The phase 2 VB C-02 trial examining VB10.16 in combination with atezolizumab demonstrated positive results in patients with HPV16-positive advanced cervical cancer.
Positive interim results of the phase 2 VB C-02 trial examining VB10.16 in combination with atezolizumab (Tecentriq) in patients with HPV16-positive advanced cervical cancer demonstrated an overall response rate (ORR) of 21%, according to an announcement by Nykode Therapeutics.1
Findings also revealed that the combination showed a high disease control rate (DCR) of 64%. Further, anti-tumor activity of VB10.16 plus atezolizumab which was observed both in programmed death-ligand 1 (PD-L1) positive patients, demonstrating an ORR of 27% and DCR of 77%, compared to PD-L1 negative patients who showed an ORR of 17% and DCR of 58%.
“We are thrilled to report these positive interim safety and efficacy results from our phase 2 trial with VB10.16, which showed evidence of durable anti-tumor activity in a heavily pre-treated population of patients with late-stage cervical cancer,” stated Michael Engsig, chief executive officer of Nykode Therapeutics, in the press release. “These interim results support Nykode’s unique approach of targeting antigen-presenting cells [APCs], designed to produce a robust and long-lasting CD8 killer T cell response against cancer cells.”
The multicenter, open-label phase 2a VB C-02 trial examined 39 patients who were administered the combination of VB10.16 and atezolizumab. Those enrolled within the trial were females aged 18 and older with advanced or recurrent non-resectable HPV16-positive cervical cancer, who have failed or are not eligible for current standard-of-care anticancer treatment.2
Those enrolled must have had an HPV16 positive tumor, a biopsy available for PD-L1 assessment at the time of screening, measurable disease as per RECIST 1.1, and must have recovered from the effects of surgery, radiation therapy, or chemoradiotherapy. Additionally, patients were required to have an ECOG performance status of 0 to 1 and a life expectancy of at least 6 months.
Once enrolled in the trial, 5 vaccinations of VB10.16 at 3 mg were given during the first 12 weeks, followed by vaccination every 6 weeks for up to 48 weeks from first immunization for a total of 11 vaccinations. Additionally, patients received up to 17 infusions of atezolizumab for up to 48 weeks from first treatment, with atezolizumab administered at an intravenous dose of 1200 mg every 3 weeks. A follow-up period of up to 12 months followed the 48-week treatment period.
Primary end points of the trial included incidence and severity of adverse events (AEs), and ORR as assessed by RECIST 1.1 at any time during the study. Secondary end points consisted of duration of response (DOR), progression-free survival (PFS), overall survival (OS), and to evaluate immunogenicity of the combination of VB10.16 and atezolizumab by analyzing HPV16 E6/E7-specific cellular immune responses.
Other outcome measures examined throughout the trial included assessing predictive biomarkers, including PD-L1 in tumor material and investigating changes in tumor microenvironment by immunohistochemistry and/or gene expression, and correlating HPV16 circulating tumor DNA (ctDNA) in plasma with clinical response.

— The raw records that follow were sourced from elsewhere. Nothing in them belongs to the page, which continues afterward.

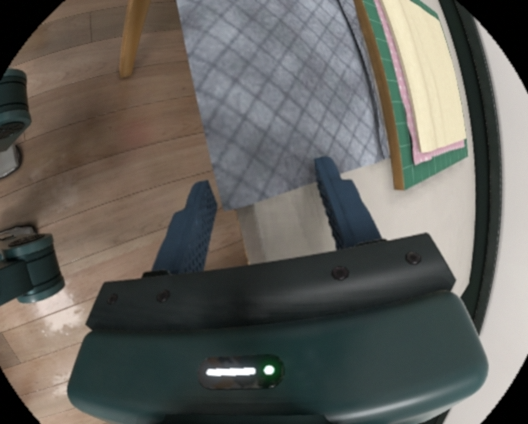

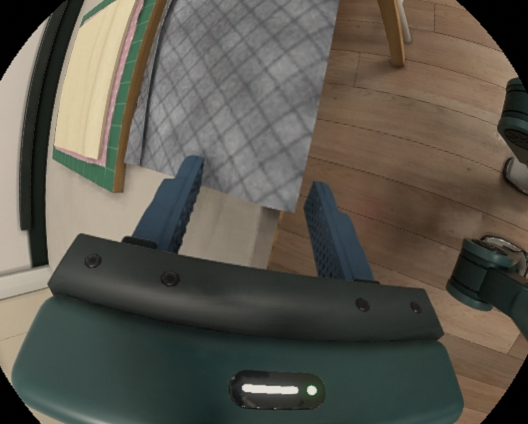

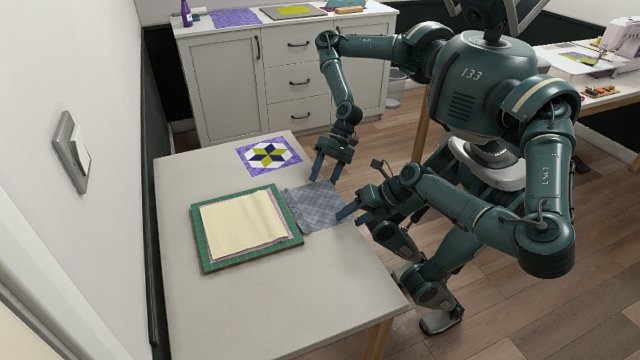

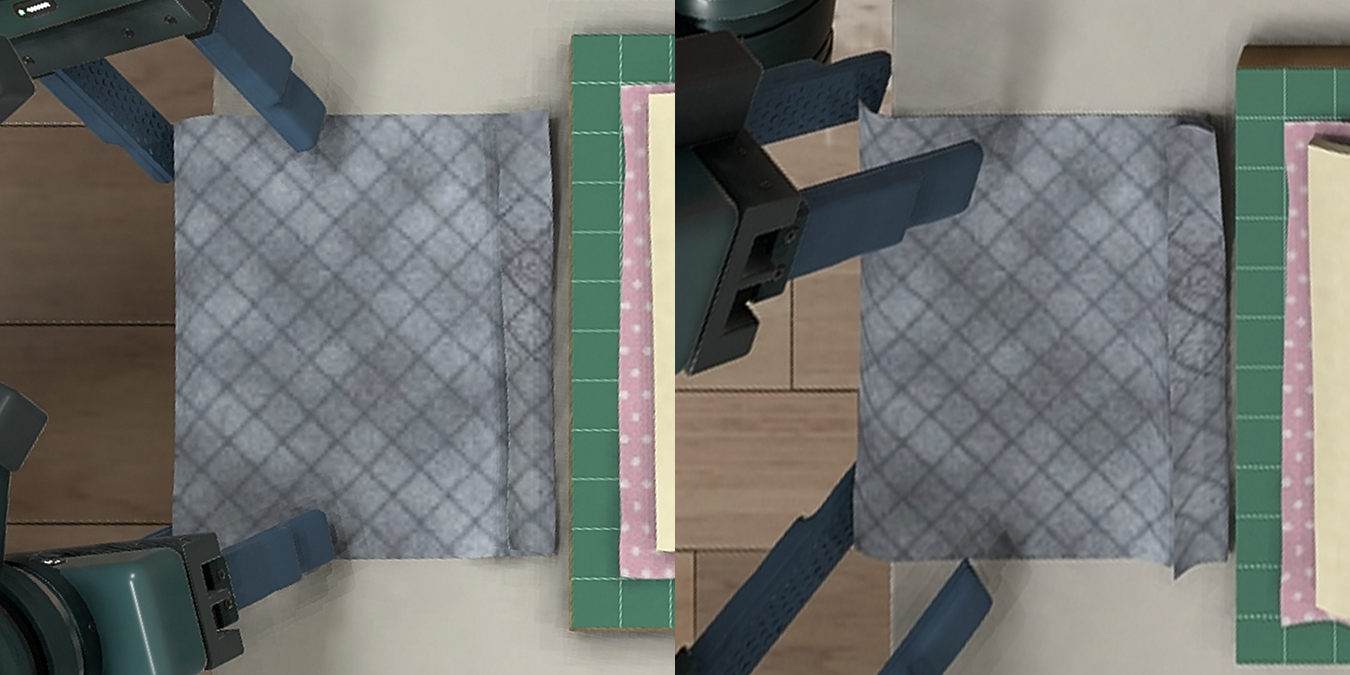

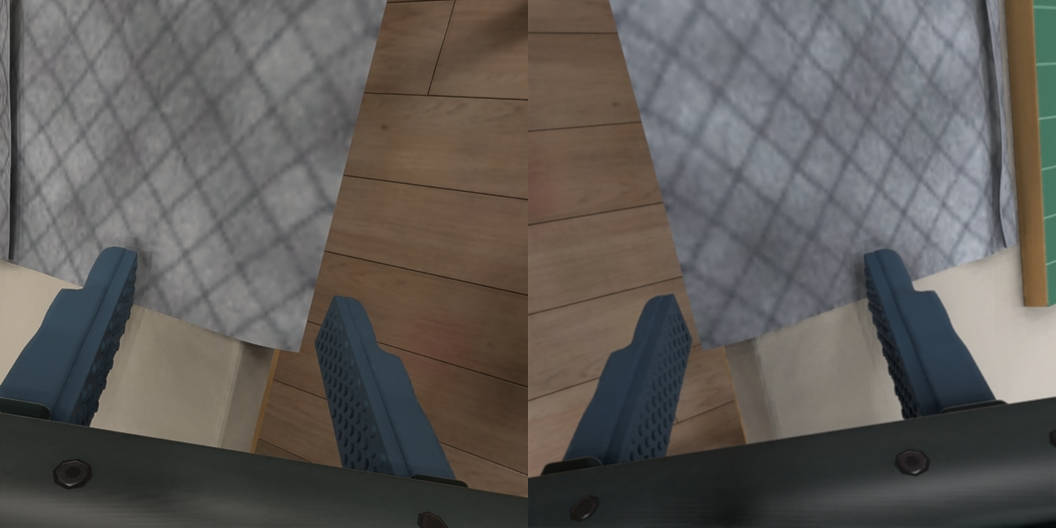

At a median follow-up of 6 months, the interim results from 39 patients showed an ORR of 21%, including 2 patients who achieved a complete response and 6 who achieved a partial response. Additionally, a very high disease control rate of 64% was demonstrated within this patient population.
Anti-tumor activity was observed in the PD-L1 positive patients (ORR of 27% and DCR of 77%) as well as in the PD-L1 negative patients (ORR of 17% and DCR of 58%), indicating both to have a potential clinical benefit. A DCR of 71% was also observed within patients who had non-inflamed tumors, including immune desert and T-cell excluded tumors, suggesting a differentiated anti-tumor response pattern of the combination treatment compared to checkpoint inhibitor monotherapy.
“Treatment advances within the area of advanced cervical cancer have been limited though checkpoint inhibitors have demonstrated clinical efficacy in some patients. The unmet need is still high, and we are very pleased to see a high disease control rate and durable responses in these heavily pre-treated HPV16+ cervical cancer patients. The anti-tumor activity seen in both non-inflamed and PD-L1 negative populations may potentially open up a new subset of patients for treatment. These findings indicate that VB10.16 may give a meaningful added clinical benefit compared to the existing standard of care treatment in this setting,” added Siri Torhaug, chief medical officer of Nykode Therapeutics, in the press release.
Overall, VB10.16 was shown to be generally safe and well tolerated, with a total of 10% of patients experiencing grade 3 or more treatment-related AEs. These data indicate no increased toxicity compared with atezolizumab alone as well as a favorable safety profile which is consistent with previously published data.
“We look forward to reporting updated efficacy data readouts from the phase 2 trial during the first half of 2023 as we continue to advance our cervical cancer program,” added Michael Engsig in the press release.